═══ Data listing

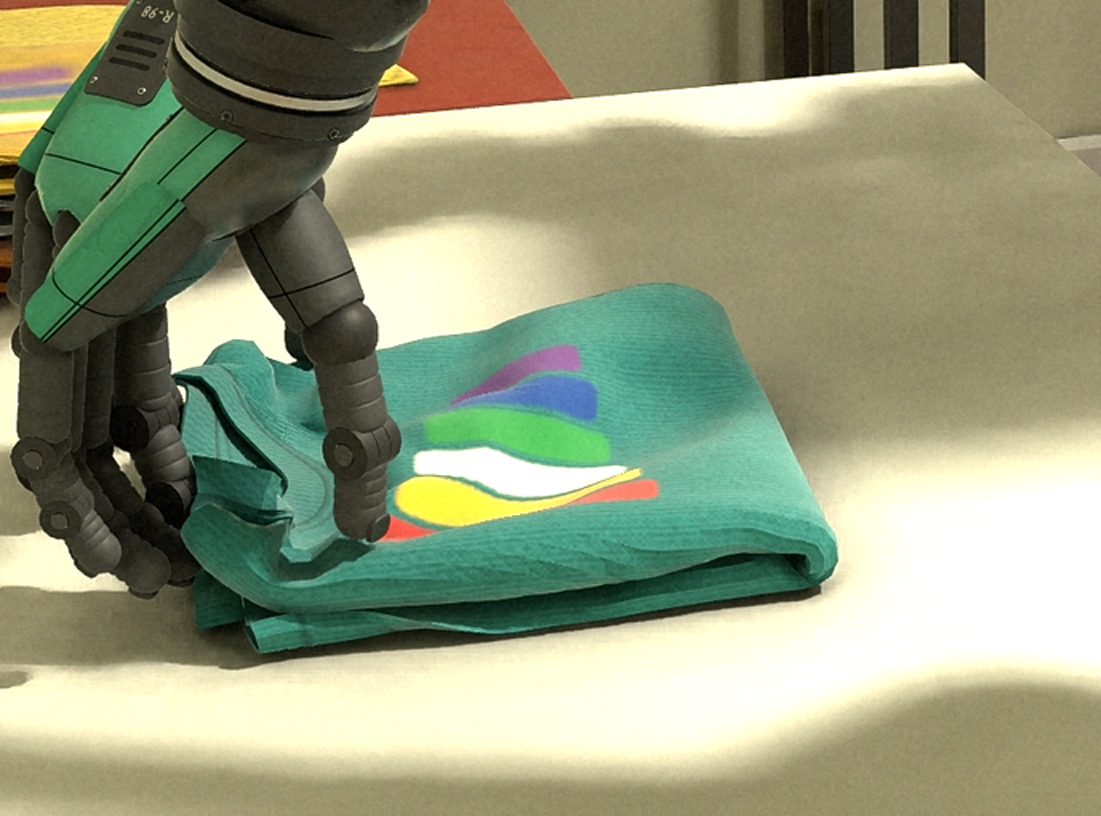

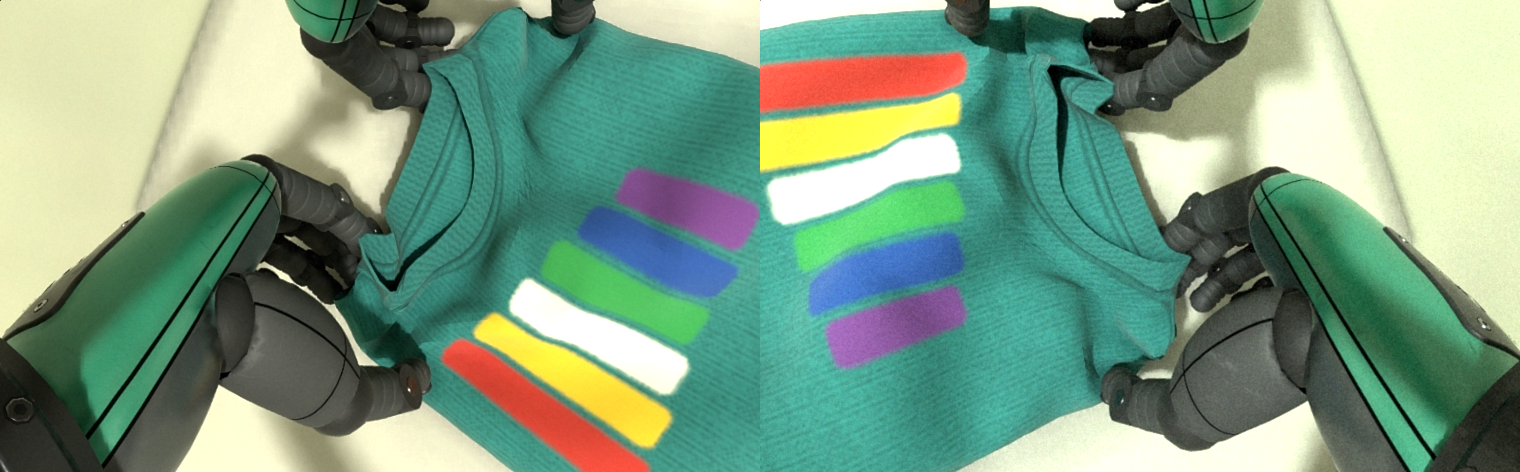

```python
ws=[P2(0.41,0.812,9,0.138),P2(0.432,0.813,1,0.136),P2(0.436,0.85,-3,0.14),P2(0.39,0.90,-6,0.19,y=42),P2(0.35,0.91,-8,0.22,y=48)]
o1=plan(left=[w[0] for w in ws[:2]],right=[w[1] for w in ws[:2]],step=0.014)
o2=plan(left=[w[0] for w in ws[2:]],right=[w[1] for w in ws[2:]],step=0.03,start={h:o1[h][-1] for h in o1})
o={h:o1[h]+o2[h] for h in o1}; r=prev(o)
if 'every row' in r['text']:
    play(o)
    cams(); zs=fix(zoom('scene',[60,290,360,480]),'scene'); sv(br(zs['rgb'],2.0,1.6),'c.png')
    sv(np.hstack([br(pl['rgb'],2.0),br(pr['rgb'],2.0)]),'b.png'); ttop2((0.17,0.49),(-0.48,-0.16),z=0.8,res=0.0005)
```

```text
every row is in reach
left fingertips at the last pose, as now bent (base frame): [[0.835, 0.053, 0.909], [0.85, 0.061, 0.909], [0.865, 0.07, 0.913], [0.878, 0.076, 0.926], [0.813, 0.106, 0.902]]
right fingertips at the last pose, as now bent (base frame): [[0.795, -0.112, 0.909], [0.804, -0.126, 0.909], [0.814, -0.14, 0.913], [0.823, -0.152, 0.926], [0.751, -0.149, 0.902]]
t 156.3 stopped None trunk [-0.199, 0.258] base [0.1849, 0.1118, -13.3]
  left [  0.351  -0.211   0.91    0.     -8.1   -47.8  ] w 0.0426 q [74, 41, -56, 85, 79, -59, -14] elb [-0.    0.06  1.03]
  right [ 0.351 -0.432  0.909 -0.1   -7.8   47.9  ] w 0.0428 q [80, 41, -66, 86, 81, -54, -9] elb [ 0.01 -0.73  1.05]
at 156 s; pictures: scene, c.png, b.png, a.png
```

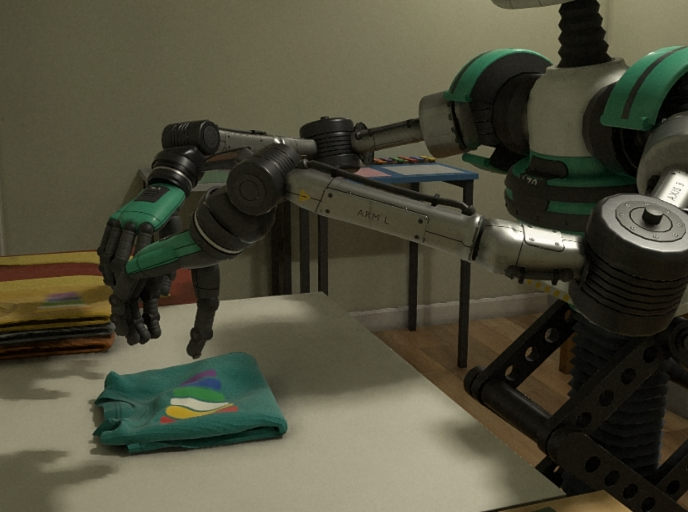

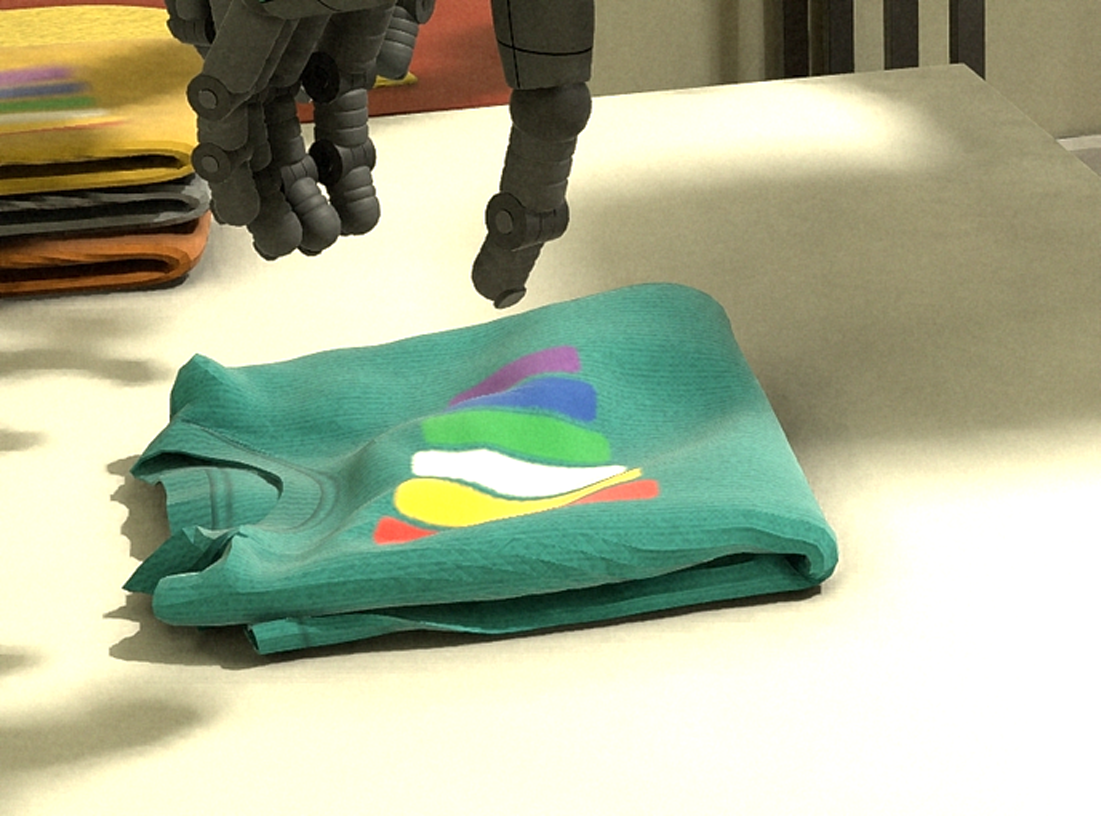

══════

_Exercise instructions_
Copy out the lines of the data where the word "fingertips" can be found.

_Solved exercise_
left fingertips at the last pose, as now bent (base frame): [[0.835, 0.053, 0.909], [0.85, 0.061, 0.909], [0.865, 0.07, 0.913], [0.878, 0.076, 0.926], [0.813, 0.106, 0.902]]
right fingertips at the last pose, as now bent (base frame): [[0.795, -0.112, 0.909], [0.804, -0.126, 0.909], [0.814, -0.14, 0.913], [0.823, -0.152, 0.926], [0.751, -0.149, 0.902]]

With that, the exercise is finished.